By 1952, the Atomic Energy Commission had substantially increased both the quantity and variety of nuclear weapons, requiring Special Weapons Command to engage in R&D work and expand its test support activities. It was subsequently reduced to an operating agency level, losing its major command status, and was incorporated within the framework of the new Air Research and Development Command (ARDC), which had been established in September 1950 as a major command devoted to R&D. Kirtland AFB became an ARDC facility on 1 April 1952. SWC was re-designated the Air Force Special Weapons Center (AFSWC). Also at this time, the responsibility for biological and chemical research and testing—which had been established at Kirtland during the tenure of SWC—was transferred to Eglin AFB, Edwards AFB, and Holloman AFB. Kirtland then maintained an administrative role over those programs, presumably through the AFSWC.

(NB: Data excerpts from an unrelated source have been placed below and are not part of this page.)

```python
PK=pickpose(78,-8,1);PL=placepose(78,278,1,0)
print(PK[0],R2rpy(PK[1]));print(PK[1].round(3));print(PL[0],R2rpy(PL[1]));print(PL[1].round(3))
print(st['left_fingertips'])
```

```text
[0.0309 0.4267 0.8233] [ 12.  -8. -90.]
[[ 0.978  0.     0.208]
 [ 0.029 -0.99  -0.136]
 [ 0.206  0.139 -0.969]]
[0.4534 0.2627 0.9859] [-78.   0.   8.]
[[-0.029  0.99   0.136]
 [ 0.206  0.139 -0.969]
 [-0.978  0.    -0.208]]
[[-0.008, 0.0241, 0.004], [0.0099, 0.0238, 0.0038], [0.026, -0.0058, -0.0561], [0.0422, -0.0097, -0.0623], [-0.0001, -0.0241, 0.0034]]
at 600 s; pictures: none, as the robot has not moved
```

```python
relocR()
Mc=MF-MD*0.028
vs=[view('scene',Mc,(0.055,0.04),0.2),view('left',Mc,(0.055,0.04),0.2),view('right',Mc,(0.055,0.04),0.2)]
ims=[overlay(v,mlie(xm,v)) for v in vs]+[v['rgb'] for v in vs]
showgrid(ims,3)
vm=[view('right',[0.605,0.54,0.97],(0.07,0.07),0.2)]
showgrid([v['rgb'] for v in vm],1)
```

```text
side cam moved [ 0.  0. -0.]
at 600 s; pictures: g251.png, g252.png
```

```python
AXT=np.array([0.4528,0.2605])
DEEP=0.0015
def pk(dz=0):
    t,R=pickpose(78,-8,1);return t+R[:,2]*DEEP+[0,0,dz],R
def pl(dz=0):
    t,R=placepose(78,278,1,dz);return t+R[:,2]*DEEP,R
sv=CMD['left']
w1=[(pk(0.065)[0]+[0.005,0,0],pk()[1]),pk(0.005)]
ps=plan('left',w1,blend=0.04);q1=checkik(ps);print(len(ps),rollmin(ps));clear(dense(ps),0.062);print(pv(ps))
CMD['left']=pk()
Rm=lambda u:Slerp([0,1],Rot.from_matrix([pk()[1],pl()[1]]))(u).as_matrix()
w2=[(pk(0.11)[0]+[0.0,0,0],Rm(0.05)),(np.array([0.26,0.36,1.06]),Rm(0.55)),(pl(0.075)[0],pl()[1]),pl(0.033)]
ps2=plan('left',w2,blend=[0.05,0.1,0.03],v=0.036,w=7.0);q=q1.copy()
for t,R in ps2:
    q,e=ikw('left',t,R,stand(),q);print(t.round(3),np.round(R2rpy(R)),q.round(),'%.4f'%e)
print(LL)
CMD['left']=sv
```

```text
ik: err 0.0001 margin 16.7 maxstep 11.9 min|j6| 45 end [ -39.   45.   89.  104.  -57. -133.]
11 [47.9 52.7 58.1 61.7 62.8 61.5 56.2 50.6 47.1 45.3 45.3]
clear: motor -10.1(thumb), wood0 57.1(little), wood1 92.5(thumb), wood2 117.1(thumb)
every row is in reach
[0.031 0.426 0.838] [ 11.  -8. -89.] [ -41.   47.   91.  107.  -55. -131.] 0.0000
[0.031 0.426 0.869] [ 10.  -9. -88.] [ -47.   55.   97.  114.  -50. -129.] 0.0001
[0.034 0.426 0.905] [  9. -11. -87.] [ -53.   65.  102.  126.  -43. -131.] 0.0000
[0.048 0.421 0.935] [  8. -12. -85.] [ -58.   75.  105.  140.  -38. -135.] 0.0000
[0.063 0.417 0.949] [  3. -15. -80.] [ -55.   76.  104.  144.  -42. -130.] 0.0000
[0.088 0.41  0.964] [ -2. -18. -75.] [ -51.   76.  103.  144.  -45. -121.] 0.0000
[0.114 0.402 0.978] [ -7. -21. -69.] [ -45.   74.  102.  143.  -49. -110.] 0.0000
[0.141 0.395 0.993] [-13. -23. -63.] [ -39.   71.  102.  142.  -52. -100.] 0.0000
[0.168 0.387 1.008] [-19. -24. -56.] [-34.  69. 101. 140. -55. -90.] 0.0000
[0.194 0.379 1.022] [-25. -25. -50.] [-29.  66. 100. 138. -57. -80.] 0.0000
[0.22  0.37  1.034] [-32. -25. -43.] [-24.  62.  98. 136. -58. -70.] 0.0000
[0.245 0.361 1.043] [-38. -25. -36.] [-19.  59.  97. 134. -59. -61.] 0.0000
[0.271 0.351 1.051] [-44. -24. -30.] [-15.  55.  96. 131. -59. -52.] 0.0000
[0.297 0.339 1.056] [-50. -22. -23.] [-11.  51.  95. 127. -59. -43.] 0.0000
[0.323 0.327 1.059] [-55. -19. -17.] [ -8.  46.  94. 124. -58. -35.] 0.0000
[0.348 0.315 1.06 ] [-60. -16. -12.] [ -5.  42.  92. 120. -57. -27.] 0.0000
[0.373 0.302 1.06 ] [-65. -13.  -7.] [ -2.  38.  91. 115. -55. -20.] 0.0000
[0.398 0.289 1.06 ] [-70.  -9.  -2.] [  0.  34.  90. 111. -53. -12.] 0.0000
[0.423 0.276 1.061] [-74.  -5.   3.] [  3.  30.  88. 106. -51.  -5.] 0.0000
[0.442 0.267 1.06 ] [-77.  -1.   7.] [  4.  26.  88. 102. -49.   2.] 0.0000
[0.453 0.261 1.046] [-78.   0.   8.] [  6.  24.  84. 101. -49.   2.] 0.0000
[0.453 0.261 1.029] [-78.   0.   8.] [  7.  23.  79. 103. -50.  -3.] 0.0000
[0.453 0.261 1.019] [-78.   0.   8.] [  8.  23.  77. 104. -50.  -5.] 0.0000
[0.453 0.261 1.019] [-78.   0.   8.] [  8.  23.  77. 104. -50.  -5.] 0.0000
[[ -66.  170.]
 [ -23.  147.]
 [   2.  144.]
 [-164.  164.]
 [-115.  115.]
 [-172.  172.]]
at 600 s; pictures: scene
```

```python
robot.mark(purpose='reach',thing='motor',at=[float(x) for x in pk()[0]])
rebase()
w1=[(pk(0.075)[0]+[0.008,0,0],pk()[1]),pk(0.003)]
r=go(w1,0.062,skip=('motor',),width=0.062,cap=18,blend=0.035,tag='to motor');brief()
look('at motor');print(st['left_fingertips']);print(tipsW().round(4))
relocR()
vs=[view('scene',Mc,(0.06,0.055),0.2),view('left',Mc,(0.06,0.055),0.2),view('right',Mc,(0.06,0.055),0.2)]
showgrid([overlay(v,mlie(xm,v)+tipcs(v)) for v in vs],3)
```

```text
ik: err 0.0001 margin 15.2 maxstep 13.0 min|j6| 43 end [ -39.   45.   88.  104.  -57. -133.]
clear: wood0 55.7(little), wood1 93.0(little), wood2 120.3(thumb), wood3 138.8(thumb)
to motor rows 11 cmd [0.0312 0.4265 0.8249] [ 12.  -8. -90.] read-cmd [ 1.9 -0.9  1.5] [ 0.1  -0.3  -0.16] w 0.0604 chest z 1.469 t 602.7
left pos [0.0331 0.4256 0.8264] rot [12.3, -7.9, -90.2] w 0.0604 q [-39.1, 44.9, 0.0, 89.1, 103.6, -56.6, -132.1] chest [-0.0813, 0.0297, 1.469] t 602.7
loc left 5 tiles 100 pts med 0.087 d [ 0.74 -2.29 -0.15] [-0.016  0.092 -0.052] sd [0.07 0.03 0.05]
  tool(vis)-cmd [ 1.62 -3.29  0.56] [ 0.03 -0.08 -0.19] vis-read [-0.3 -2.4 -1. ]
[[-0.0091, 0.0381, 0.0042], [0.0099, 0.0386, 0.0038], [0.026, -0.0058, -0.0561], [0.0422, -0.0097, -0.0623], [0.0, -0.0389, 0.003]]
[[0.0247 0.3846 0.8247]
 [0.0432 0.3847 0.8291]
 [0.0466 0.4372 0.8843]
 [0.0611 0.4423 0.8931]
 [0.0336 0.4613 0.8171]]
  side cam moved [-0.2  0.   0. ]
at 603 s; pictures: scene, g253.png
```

AFSWC became one of the distinct R&D centers within the ARDC. Its principal task was the proper marriage of aircraft and weapons: the best combinations of aircraft/weaponry were to be analyzed, designed, developed, and tested. The AFSWC was to conduct this development and test work in conjunction with the AEC, Sandia Laboratory, LASL, and the FC/AFSWP at Sandia Base.

In short, LASL would build the "physics package" of a new weapon. This included the high explosive, the physical nuclear material, and the package. Sandia Laboratory would put the weapon in a case and install firing, fusing, timing, and safety systems, the electromechanical element. The AFSWC would track all of this new development for USAF use and drop test the new weapon designs. The AFSWC was also required to monitor the development work of aircraft contractors to assure compatibility of plane and bomb. Lastly, it provided support concerning special weapons to other USAF commands and support for full-scale atmospheric testing, as had the SWC.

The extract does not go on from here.